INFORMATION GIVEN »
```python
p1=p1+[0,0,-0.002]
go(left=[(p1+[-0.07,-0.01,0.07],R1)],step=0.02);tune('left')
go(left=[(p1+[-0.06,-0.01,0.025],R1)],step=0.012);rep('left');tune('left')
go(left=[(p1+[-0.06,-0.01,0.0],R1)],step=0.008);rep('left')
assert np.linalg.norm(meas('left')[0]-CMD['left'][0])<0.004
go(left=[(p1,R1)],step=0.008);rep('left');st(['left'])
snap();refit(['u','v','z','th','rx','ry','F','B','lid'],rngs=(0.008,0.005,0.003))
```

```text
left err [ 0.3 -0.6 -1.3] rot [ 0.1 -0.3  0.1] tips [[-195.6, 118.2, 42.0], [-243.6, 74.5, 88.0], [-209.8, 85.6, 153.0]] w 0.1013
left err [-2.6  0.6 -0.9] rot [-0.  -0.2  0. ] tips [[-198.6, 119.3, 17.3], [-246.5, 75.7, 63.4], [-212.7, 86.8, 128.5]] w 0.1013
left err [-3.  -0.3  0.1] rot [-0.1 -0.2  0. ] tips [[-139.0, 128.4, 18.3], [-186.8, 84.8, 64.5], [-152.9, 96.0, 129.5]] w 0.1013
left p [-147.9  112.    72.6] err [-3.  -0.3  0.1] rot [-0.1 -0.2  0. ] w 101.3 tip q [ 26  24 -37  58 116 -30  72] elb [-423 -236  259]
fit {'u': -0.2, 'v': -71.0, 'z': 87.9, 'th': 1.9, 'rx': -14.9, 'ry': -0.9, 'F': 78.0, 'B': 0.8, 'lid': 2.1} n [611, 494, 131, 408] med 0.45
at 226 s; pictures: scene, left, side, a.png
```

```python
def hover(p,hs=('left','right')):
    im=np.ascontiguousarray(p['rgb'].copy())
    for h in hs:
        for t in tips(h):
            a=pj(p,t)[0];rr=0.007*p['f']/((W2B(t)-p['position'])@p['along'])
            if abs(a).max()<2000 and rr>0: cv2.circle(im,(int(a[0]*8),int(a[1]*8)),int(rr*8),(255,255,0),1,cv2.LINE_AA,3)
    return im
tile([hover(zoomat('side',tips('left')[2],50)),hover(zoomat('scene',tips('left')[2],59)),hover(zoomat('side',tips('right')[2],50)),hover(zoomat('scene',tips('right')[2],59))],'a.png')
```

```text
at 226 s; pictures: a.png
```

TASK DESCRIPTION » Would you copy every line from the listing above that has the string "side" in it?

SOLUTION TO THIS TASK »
at 226 s; pictures: scene, left, side, a.png
tile([hover(zoomat('side',tips('left')[2],50)),hover(zoomat('scene',tips('left')[2],59)),hover(zoomat('side',tips('right')[2],50)),hover(zoomat('scene',tips('right')[2],59))],'a.png')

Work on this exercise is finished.